Hello Traders,
Hope you had a wonderful New Year with family and friends. We’d like to give you some intermediate term perspectives as we go into the first month of the year.
Non-Farm Payrolls is coming up this Friday and will likely set the tone of the USD for the remainder of the month. Most of the old time bank and fund analyst are forecasting that the US economy will continue to recover, albeit it slowly, but at a better pace than the Eurozone, the UK and Japan in particular. So, we’ll continue to watch for continued weakness on their currencies.

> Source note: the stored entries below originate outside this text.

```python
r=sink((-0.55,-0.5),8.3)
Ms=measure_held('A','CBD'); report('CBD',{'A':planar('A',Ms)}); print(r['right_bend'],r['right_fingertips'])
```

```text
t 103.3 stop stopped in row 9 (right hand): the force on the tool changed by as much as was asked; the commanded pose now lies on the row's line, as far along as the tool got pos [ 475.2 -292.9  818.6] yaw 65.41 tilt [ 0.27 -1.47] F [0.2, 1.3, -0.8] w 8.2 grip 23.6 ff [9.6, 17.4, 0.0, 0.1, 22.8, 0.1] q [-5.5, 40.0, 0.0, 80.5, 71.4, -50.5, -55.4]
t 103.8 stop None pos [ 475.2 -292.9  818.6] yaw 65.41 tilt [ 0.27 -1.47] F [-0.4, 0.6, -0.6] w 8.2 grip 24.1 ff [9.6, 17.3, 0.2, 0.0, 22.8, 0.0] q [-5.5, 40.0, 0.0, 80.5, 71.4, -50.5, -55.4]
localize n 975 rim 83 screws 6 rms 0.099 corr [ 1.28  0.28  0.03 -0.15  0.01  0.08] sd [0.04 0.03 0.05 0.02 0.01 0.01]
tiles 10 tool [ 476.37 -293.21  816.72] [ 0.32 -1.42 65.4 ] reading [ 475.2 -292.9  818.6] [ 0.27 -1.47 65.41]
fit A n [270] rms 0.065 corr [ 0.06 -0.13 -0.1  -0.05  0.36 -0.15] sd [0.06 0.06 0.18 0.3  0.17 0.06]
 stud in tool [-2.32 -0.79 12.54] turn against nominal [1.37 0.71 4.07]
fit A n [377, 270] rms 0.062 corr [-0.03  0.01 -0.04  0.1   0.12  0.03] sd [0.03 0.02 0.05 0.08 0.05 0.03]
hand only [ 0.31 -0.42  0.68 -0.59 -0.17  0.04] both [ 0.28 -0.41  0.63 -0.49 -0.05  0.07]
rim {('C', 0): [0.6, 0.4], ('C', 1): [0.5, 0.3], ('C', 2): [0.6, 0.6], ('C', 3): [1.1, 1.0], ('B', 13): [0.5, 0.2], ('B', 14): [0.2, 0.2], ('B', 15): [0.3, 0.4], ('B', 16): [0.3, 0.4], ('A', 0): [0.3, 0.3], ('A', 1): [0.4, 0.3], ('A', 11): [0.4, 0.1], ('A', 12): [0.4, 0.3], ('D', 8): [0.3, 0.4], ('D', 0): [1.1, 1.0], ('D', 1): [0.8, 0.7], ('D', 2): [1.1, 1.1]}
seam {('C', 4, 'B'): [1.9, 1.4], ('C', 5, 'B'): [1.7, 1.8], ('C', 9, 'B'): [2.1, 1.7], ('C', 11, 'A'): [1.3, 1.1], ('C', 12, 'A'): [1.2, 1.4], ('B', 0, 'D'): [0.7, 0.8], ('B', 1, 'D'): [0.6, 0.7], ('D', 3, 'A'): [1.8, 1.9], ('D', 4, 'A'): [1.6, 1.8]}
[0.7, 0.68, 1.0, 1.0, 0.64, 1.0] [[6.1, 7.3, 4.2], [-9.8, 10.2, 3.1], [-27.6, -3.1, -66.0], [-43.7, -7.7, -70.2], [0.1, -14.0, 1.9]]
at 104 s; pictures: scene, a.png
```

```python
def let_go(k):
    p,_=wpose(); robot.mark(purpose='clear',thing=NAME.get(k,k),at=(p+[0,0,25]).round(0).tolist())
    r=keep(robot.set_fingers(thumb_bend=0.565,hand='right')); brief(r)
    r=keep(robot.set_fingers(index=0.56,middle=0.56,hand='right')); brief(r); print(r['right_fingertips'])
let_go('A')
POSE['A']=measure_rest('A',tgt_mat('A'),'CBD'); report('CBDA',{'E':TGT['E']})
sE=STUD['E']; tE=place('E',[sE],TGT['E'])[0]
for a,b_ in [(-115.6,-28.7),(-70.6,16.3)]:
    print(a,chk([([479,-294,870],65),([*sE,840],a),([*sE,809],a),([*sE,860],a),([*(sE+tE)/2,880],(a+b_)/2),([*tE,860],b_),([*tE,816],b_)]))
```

Canada and Australia, on the other hand, being viewed as primarily commodity exporting countries, continue to make gains against the Buck. Oil prices are rising as a result of the colder winter’s demand for petroleum products in the Northern Hemisphere and Australia’s raw materials continue to find demand from China. This is keeping pressure on the AU and U/CAD and will likely continue even though the US’s econ continues to recover.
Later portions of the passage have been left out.